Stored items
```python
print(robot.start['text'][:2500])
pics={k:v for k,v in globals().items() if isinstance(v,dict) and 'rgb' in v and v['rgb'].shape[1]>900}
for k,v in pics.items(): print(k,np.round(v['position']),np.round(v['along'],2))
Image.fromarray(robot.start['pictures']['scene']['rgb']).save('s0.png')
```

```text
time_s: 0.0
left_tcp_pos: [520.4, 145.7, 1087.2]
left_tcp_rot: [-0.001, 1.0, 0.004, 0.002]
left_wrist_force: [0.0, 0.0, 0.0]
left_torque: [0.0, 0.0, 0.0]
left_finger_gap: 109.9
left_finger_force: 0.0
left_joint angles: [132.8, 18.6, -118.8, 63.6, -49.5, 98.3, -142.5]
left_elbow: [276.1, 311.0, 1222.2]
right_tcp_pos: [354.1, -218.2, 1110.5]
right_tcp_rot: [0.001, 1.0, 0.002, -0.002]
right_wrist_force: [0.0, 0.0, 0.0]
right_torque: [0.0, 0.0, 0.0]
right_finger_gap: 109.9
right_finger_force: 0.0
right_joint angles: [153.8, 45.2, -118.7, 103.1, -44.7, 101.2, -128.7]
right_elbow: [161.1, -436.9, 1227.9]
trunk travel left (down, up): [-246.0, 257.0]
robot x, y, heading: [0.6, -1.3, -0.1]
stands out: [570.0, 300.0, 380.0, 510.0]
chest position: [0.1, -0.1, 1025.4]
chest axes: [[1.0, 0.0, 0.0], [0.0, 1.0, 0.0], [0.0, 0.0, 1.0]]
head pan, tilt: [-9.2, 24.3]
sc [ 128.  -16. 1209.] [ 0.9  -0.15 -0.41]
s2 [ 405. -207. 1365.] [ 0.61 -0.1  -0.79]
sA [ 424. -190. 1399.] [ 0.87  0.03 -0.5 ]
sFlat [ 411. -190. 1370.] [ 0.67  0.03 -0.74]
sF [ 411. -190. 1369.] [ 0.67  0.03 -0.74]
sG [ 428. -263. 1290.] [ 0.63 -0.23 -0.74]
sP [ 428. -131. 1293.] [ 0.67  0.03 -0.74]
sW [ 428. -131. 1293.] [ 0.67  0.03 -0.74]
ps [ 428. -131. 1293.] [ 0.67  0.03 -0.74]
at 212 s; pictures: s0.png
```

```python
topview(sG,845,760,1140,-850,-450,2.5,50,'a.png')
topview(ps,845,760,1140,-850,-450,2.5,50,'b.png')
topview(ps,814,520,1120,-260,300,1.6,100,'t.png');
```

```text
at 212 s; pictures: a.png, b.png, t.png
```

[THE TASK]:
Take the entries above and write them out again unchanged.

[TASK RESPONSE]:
```python
print(robot.start['text'][:2500])
pics={k:v for k,v in globals().items() if isinstance(v,dict) and 'rgb' in v and v['rgb'].shape[1]>900}
for k,v in pics.items(): print(k,np.round(v['position']),np.round(v['along'],2))
Image.fromarray(robot.start['pictures']['scene']['rgb']).save('s0.png')
```

```text
time_s: 0.0
left_tcp_pos: [520.4, 145.7, 1087.2]
left_tcp_rot: [-0.001, 1.0, 0.004, 0.002]
left_wrist_force: [0.0, 0.0, 0.0]
left_torque: [0.0, 0.0, 0.0]
left_finger_gap: 109.9
left_finger_force: 0.0
left_joint angles: [132.8, 18.6, -118.8, 63.6, -49.5, 98.3, -142.5]
left_elbow: [276.1, 311.0, 1222.2]
right_tcp_pos: [354.1, -218.2, 1110.5]
right_tcp_rot: [0.001, 1.0, 0.002, -0.002]
right_wrist_force: [0.0, 0.0, 0.0]
right_torque: [0.0, 0.0, 0.0]
right_finger_gap: 109.9
right_finger_force: 0.0
right_joint angles: [153.8, 45.2, -118.7, 103.1, -44.7, 101.2, -128.7]
right_elbow: [161.1, -436.9, 1227.9]
trunk travel left (down, up): [-246.0, 257.0]
robot x, y, heading: [0.6, -1.3, -0.1]
stands out: [570.0, 300.0, 380.0, 510.0]
chest position: [0.1, -0.1, 1025.4]
chest axes: [[1.0, 0.0, 0.0], [0.0, 1.0, 0.0], [0.0, 0.0, 1.0]]
head pan, tilt: [-9.2, 24.3]
sc [ 128.  -16. 1209.] [ 0.9  -0.15 -0.41]
s2 [ 405. -207. 1365.] [ 0.61 -0.1  -0.79]
sA [ 424. -190. 1399.] [ 0.87  0.03 -0.5 ]
sFlat [ 411. -190. 1370.] [ 0.67  0.03 -0.74]
sF [ 411. -190. 1369.] [ 0.67  0.03 -0.74]
sG [ 428. -263. 1290.] [ 0.63 -0.23 -0.74]
sP [ 428. -131. 1293.] [ 0.67  0.03 -0.74]
sW [ 428. -131. 1293.] [ 0.67  0.03 -0.74]
ps [ 428. -131. 1293.] [ 0.67  0.03 -0.74]
at 212 s; pictures: s0.png
```

```python
topview(sG,845,760,1140,-850,-450,2.5,50,'a.png')
topview(ps,845,760,1140,-850,-450,2.5,50,'b.png')
topview(ps,814,520,1120,-260,300,1.6,100,'t.png');
```

```text
at 212 s; pictures: a.png, b.png, t.png
```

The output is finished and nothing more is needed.